Attacking Iran…repeat of crazy reasoning?

Peter Beinart in The Daily Beast points us to the crazy nature of our current attitude regarding attacking Iran in The Crazy Rush to Attack Iran. He lists and quotes an impressive series of experts familiar with the the last decades wars, and finally asks:

Can you find former military and intelligence officials who are more sympathetic to a strike? Sure. But in my lifetime, I’ve never seen a more lopsided debate among the experts paid to make these judgments. Yet it barely matters. So far, the Iran debate has been a rout, with the Republican presidential candidates loudly declaring their openness to war and President Obama unwilling to even echo the skepticism of his own security chiefs.
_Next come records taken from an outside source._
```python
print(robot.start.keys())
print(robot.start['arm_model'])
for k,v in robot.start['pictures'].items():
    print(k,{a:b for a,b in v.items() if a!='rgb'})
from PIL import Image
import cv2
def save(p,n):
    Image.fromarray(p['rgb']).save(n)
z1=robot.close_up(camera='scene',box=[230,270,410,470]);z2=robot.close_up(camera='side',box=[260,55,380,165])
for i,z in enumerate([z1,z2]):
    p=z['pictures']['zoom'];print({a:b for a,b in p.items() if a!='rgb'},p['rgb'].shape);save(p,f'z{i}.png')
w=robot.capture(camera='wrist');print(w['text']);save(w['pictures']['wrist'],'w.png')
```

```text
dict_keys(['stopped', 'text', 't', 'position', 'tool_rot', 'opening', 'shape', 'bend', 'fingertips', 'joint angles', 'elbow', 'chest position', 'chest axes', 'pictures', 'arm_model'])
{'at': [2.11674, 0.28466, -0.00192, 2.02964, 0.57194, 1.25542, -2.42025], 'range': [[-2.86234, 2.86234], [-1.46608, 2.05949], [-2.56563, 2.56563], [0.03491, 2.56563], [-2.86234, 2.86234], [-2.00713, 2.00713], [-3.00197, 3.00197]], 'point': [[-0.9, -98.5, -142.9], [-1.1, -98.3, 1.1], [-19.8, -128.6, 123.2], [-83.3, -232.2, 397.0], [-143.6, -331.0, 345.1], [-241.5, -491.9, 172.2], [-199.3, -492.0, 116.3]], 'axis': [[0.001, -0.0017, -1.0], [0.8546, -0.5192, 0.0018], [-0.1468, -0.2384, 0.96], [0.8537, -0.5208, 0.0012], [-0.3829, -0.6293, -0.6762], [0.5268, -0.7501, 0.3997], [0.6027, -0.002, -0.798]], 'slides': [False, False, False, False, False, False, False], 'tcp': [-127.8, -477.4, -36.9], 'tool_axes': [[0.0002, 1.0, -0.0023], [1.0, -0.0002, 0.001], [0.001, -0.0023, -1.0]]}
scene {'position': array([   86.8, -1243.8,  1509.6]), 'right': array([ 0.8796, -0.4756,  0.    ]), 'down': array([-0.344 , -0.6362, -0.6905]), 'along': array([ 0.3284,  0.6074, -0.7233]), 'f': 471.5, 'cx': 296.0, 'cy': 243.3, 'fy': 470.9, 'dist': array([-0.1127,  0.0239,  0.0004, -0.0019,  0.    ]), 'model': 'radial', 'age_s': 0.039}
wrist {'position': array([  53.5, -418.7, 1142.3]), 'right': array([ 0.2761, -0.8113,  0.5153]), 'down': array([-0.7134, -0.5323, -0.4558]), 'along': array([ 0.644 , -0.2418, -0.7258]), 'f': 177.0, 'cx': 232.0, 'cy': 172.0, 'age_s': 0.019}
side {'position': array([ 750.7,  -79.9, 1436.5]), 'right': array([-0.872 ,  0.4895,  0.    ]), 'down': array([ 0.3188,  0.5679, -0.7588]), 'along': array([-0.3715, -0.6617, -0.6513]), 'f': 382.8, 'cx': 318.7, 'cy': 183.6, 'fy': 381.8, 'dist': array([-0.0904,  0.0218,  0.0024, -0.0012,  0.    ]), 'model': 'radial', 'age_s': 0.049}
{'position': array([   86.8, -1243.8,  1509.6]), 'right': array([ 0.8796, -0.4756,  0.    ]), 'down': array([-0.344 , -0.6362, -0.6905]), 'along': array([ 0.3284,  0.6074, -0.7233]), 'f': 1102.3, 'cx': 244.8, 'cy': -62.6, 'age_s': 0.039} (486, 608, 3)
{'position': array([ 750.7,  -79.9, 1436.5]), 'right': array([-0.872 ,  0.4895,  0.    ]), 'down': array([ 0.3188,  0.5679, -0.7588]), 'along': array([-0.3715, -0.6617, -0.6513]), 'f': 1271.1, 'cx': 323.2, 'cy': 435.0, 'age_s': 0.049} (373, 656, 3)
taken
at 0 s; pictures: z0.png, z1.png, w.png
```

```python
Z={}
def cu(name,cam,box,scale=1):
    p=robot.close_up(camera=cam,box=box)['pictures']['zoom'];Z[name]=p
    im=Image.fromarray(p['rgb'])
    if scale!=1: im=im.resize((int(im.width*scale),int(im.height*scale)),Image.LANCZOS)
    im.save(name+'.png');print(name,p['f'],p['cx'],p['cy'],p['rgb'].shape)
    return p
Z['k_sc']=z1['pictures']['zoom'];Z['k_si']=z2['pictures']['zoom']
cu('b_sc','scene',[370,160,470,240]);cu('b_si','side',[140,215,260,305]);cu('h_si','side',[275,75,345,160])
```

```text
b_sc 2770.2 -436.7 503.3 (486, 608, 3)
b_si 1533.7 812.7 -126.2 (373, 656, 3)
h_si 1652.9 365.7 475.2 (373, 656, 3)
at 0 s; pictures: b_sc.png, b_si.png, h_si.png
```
And who are the hawks who have so far marginalized the defense and intelligence establishments in both Israel and the U.S.? They’re a collection of think-tankers and politicians, most absolutely sincere, in my experience. But from Rick Santorum to John McCain to Elliott Abrams to John Bolton, their defining characteristic is that they were equally apocalyptic about the threat from Iraq, and equally nonchalant about the difficulties of successfully attacking it. The story of the Iraq debate was, in large measure, the story of their triumph over the career military and intelligence officials – folks like Eric Shinseki and Joseph Wilson – whose successors are now warning against attacking Iran.

How can it be, less than a decade after the U.S. invaded Iraq, that the Iran debate is breaking down along largely the same lines, and the people who were manifestly, painfully wrong about that war are driving the debate this time as well? Culturally, it’s a fascinating question – and too depressing for words.